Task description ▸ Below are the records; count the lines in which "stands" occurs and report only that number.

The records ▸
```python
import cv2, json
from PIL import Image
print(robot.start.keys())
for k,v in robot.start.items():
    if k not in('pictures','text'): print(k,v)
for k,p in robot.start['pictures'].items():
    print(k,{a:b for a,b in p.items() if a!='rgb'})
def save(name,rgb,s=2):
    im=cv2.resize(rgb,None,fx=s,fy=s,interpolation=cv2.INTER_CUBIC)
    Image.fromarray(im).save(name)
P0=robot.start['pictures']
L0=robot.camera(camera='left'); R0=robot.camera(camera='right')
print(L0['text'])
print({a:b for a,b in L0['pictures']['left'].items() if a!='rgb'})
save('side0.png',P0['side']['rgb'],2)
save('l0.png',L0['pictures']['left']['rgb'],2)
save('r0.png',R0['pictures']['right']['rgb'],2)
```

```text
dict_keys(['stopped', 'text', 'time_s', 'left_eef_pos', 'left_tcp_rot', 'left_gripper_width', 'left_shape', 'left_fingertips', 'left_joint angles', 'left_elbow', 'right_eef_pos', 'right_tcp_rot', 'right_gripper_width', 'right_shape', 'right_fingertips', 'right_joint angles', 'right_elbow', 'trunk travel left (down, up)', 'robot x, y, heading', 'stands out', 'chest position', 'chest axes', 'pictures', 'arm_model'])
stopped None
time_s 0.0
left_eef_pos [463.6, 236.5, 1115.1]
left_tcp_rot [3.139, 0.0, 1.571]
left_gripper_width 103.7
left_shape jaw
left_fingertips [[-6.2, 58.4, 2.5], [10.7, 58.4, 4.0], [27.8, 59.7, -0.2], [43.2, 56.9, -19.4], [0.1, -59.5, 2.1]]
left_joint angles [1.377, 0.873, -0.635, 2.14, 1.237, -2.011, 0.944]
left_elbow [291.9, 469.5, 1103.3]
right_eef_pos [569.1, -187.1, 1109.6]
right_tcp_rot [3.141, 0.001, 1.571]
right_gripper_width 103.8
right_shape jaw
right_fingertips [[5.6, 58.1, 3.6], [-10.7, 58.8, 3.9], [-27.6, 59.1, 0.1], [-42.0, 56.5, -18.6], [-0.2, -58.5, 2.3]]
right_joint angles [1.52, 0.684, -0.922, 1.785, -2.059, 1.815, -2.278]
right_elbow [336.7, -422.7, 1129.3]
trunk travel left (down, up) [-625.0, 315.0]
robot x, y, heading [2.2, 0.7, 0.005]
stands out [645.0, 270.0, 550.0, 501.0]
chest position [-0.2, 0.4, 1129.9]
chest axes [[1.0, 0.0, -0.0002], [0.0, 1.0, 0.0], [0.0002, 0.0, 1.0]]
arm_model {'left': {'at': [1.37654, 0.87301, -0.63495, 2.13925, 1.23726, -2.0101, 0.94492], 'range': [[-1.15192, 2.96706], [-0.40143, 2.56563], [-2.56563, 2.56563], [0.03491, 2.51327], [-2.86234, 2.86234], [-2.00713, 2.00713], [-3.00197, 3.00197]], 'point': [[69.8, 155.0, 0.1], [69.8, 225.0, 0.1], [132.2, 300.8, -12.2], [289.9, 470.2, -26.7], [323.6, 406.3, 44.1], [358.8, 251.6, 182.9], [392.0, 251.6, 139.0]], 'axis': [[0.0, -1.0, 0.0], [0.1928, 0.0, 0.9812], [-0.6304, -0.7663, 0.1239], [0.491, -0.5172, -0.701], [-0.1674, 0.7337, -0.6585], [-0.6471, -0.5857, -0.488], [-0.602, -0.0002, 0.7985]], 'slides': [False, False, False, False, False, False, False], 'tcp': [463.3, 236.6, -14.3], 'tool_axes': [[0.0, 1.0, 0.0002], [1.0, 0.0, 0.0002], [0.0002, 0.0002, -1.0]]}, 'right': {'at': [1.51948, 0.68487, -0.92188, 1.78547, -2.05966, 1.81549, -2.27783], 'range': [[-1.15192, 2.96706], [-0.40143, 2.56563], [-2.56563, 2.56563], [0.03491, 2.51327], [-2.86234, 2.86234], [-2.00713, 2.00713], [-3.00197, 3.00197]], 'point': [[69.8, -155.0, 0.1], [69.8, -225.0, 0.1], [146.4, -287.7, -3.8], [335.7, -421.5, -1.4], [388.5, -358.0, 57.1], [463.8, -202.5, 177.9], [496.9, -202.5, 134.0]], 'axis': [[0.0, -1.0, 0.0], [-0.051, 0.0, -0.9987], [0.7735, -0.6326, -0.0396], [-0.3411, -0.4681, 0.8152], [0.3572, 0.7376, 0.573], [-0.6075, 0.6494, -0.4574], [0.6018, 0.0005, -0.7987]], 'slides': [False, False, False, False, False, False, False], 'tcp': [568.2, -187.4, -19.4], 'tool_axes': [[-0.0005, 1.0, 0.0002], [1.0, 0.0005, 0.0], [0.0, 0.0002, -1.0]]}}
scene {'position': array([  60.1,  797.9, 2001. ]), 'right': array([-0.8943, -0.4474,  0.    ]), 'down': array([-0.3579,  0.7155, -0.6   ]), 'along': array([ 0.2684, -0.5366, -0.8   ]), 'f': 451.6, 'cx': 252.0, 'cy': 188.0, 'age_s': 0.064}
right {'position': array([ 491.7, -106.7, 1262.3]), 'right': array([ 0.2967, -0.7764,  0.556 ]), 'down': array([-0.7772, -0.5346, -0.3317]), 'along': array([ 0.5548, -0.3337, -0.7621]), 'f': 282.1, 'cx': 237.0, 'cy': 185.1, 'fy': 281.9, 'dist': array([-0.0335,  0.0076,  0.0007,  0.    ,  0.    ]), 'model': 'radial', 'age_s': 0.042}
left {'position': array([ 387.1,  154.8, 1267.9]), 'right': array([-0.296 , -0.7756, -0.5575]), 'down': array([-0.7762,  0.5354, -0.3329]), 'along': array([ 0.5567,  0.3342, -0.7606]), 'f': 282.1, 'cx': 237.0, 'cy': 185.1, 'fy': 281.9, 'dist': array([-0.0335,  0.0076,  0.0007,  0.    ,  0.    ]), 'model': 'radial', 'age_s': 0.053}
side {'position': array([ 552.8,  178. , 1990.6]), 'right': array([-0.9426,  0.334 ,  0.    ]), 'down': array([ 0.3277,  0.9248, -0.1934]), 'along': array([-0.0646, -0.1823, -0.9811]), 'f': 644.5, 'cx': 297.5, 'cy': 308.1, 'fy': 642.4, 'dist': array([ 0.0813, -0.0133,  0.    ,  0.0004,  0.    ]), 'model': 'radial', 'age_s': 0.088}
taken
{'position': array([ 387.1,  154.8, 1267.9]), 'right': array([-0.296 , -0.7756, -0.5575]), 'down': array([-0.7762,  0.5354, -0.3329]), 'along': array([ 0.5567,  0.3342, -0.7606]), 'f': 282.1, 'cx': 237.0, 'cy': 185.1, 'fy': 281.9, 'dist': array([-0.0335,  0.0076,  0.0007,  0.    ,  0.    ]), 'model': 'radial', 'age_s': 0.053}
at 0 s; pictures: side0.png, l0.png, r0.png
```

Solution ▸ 2